Pertubations in the Free Energy and Enthalpy of Ionization of Histidine-159 at the Active Site of Papain As Determined by Fluorescence Spectroscopy

Abstract

Fluorometric titrations of papain, succinyl-papain and the corresponding methylthio derivatives of Cys-25 (papain-S-SCH3 and succinyl-papain-S-SCH3) were determined. Removal of the methylthio group from Cys-25 resulted in an increase of .apprx. 4 pK U in the fluorometrically determined pK value. The correspondence between the ionization behavior as determined by proton NMR and fluorometric titrations indicated that fluorescence titrations reflect the ionization behavior of His-159 in both the active enzyme and the methylthio derivative.

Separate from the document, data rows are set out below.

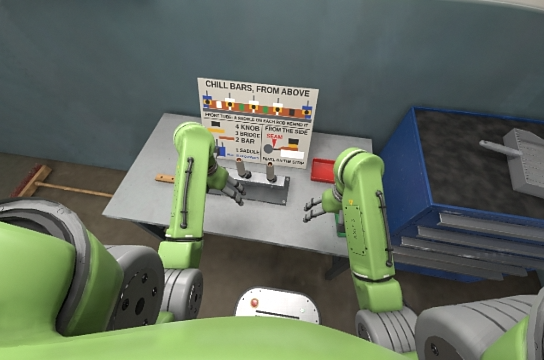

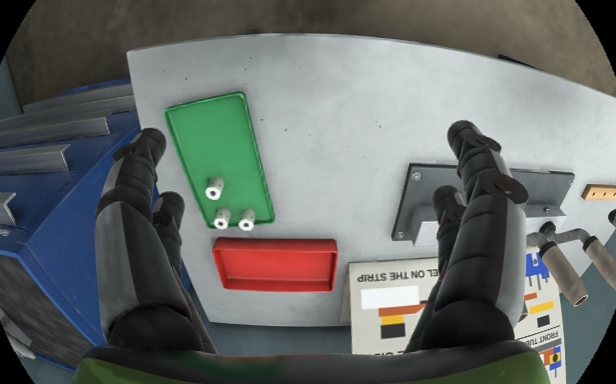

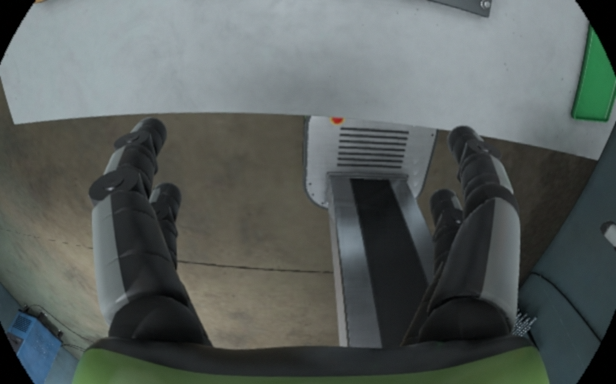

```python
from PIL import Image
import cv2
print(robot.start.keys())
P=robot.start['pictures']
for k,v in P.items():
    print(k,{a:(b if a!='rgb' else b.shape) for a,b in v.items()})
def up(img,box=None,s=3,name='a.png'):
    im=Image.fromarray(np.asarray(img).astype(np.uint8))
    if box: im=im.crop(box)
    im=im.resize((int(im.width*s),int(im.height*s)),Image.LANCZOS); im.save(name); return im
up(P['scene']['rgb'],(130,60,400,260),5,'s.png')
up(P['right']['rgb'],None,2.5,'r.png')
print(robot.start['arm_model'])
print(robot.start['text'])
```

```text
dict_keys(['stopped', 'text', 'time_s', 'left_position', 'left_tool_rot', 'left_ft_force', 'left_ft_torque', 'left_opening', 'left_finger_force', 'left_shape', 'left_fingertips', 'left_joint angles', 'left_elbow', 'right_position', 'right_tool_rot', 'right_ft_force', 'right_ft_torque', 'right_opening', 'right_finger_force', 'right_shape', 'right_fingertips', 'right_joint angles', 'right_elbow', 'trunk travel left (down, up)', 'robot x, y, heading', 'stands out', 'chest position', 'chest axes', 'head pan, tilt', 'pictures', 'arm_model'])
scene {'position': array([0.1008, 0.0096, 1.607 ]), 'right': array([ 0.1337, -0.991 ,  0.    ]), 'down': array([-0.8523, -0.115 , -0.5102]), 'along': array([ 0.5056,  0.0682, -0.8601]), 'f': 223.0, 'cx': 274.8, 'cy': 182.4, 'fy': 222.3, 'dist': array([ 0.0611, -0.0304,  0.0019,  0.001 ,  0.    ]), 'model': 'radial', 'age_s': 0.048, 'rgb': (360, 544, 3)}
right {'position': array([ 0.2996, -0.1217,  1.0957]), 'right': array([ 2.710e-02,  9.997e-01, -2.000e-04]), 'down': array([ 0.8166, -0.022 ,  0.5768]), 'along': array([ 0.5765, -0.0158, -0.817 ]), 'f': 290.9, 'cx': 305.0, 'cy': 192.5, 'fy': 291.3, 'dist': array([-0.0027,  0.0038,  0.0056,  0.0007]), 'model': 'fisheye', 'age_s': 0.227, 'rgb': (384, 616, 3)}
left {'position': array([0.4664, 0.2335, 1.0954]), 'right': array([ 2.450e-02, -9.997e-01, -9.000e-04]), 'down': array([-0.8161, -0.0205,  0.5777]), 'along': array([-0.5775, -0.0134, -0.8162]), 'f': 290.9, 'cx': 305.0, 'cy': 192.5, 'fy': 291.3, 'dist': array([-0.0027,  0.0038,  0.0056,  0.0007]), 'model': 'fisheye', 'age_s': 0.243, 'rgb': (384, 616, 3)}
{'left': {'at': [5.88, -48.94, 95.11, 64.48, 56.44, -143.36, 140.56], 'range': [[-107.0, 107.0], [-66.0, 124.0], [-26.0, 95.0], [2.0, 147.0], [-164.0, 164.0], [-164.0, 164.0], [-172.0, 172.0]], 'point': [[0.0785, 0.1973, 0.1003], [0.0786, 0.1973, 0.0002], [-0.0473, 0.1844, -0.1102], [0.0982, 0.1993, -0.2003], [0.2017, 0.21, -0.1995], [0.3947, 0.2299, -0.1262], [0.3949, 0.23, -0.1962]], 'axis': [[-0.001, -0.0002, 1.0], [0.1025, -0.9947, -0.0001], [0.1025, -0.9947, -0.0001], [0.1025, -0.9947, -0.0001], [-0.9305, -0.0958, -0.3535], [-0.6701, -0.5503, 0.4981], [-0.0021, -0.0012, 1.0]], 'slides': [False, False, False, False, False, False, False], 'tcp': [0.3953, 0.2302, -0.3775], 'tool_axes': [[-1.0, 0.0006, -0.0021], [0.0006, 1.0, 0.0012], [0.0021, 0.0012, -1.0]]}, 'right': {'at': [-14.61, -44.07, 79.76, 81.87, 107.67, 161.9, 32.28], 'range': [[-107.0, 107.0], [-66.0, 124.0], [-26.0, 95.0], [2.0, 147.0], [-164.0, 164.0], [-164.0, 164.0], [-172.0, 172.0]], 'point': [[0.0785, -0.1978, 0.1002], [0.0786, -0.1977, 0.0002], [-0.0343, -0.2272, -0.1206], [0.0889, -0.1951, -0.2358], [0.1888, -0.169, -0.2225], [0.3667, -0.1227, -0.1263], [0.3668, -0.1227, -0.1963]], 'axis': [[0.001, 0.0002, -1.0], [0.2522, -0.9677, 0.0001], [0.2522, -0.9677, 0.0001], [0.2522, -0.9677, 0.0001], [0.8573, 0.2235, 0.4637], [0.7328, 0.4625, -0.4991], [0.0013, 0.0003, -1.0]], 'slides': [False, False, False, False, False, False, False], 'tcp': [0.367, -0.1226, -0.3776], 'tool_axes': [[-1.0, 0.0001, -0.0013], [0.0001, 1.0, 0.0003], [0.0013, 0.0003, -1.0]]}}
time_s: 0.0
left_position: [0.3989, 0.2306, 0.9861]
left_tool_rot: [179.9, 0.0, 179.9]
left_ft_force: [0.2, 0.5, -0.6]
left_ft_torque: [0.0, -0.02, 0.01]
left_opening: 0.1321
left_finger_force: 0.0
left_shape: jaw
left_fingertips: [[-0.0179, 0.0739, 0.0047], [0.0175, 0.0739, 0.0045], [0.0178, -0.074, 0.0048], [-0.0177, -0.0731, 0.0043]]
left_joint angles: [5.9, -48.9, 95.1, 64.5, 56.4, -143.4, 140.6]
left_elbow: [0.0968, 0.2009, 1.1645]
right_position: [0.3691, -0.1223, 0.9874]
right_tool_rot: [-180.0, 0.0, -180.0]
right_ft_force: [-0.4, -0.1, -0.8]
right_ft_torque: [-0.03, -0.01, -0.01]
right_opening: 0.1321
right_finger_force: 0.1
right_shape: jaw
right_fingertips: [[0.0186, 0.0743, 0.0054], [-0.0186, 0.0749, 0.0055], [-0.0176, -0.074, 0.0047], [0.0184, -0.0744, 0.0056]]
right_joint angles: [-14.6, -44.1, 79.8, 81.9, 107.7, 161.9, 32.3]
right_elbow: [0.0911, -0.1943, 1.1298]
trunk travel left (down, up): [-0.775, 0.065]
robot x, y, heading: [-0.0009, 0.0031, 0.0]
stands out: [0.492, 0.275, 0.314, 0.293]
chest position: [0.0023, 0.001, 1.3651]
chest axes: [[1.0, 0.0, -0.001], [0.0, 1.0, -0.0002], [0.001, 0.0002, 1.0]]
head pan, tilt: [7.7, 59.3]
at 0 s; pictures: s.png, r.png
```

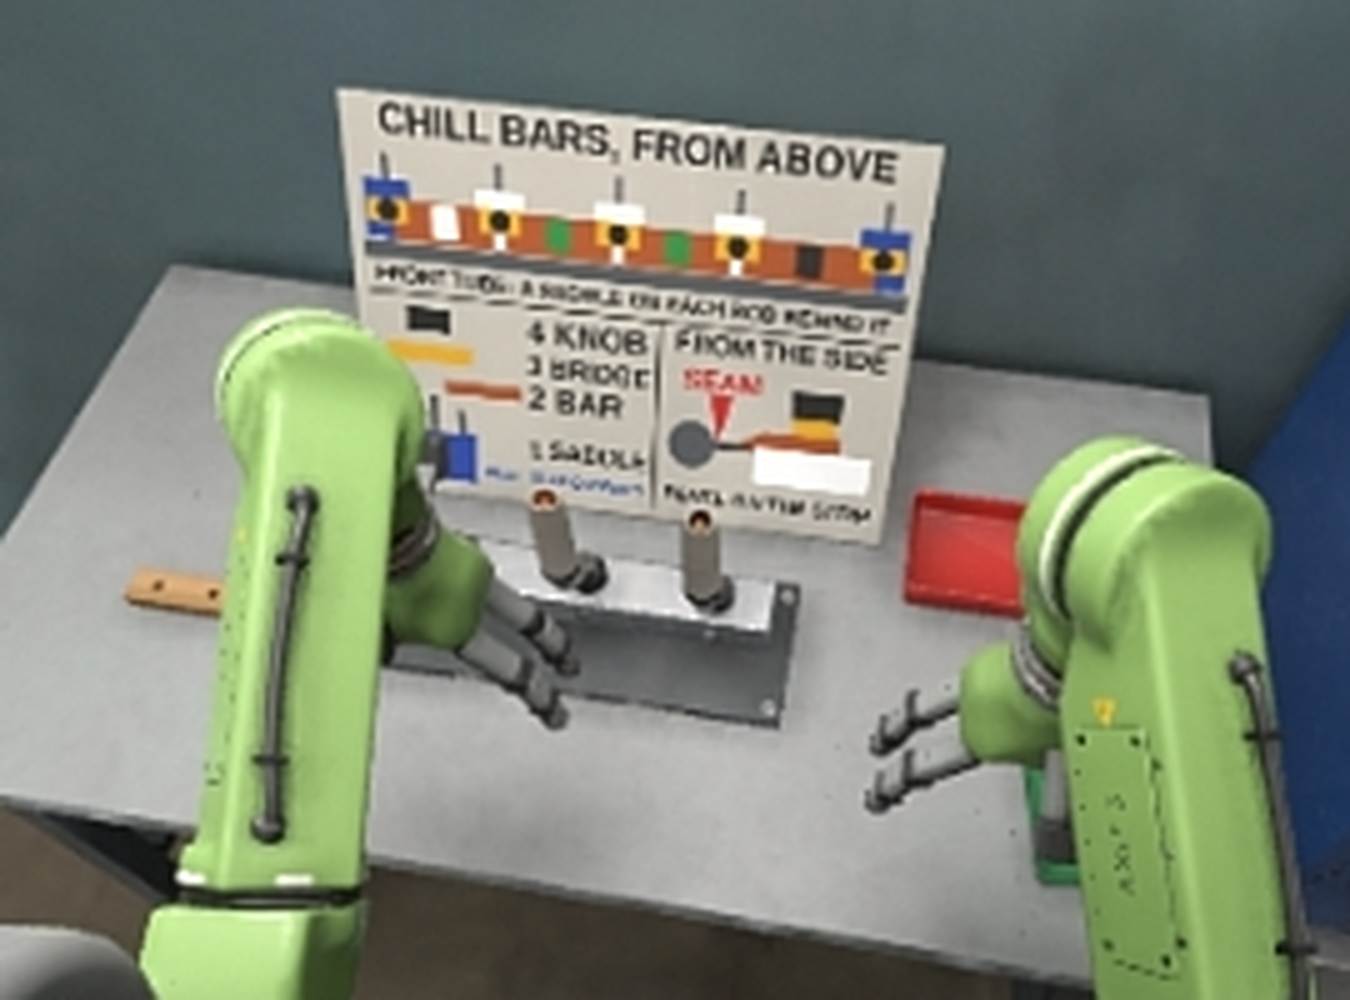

The ionic strength dependence of the pK was analyzed in terms of simple electrostatic theory and was shown to be consistent with the charge on the protein. The temperature dependence of the pK values of His-159 indicated an increase in the heat of ionization from about 0 to 8 kcal/mol upon removal of the methylthio blocking group from Cys-25. Measurements of the effect of solvent on the pK''s and heats of ionization of simple model compounds indicated that the observed shift in enthalpy of ionization of His-159 upon removal of the methylthio group from Cys-25 is not unreasonable in light of the accompanying perturbation of more than 4 pK units in the pK of His-159. The perturbations in enthalpies and free energies are attributed to formation of an ion pair. The ionization behavior of His-159 in thiol-blocked derivatives of papain is consistent with the involvement of His-159 in the deacylation step in papain catalysis.